Hillary had the balls to win. Trump was a little man, who didn’t deserve to win. Think about that… We are so programmed to believe in these binary terms, that we think these words are also compliments.
Hillary deserved to win because she was infinitely more qualified than any president before her. Not because she had the balls. Not because bitches get shit done. Because she was the most prepared for the job at hand.
Trump did not deserve to win. I don’t even feel I need to explain why that is, but I’ll tell you one thing, it has nothing to do with the size of his dick. Because having a dick, whatever size it is, has nothing to do with your competency or lack thereof.

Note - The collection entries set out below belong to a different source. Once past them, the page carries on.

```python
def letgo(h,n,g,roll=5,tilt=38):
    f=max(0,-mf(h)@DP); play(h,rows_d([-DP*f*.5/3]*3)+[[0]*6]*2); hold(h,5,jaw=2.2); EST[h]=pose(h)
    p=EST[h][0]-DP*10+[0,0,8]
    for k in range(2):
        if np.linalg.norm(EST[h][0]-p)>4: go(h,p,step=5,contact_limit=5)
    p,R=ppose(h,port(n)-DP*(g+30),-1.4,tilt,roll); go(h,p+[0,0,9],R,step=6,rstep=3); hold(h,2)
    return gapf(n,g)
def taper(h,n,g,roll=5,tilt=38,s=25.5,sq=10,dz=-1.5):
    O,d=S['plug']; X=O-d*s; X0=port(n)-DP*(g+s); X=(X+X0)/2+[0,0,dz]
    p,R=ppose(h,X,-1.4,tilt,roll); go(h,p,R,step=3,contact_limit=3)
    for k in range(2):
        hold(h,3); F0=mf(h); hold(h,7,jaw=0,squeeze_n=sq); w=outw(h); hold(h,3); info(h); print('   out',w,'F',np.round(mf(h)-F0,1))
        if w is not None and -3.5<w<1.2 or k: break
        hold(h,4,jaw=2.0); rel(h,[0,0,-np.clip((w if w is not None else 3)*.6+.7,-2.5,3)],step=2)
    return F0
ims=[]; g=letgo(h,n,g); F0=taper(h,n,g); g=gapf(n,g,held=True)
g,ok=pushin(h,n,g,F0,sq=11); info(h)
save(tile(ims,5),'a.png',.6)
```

Yesterday, we told our sisters that once again, no matter how prepared you are for the job, it is more than likely going to go to a less qualified man. That is a shocking lesson that I imagine didn’t come as any surprise.
Now comes the difficult bit. My sisters, you are not a minority. I say this as a member of two minorities – black and gay. But you? You’re 51% of the world’s population! Continually victimising yourself as some helpless minority is doing yourselves an injustice. You have a voting power both my minorities combined could only dream of. But we have to get our houses in order and we need to recognise the ways in which systemic misogyny is ingrained in the way we approach these problems.
If we can eradicate that and work together - our newly mobilised sisters, LGBTs, people of colour and the disabled, we will be unstoppable. Because we will be the overwhelming majority. For the next four years, the fight is definitely on. And ultimately, we are on the right side of history.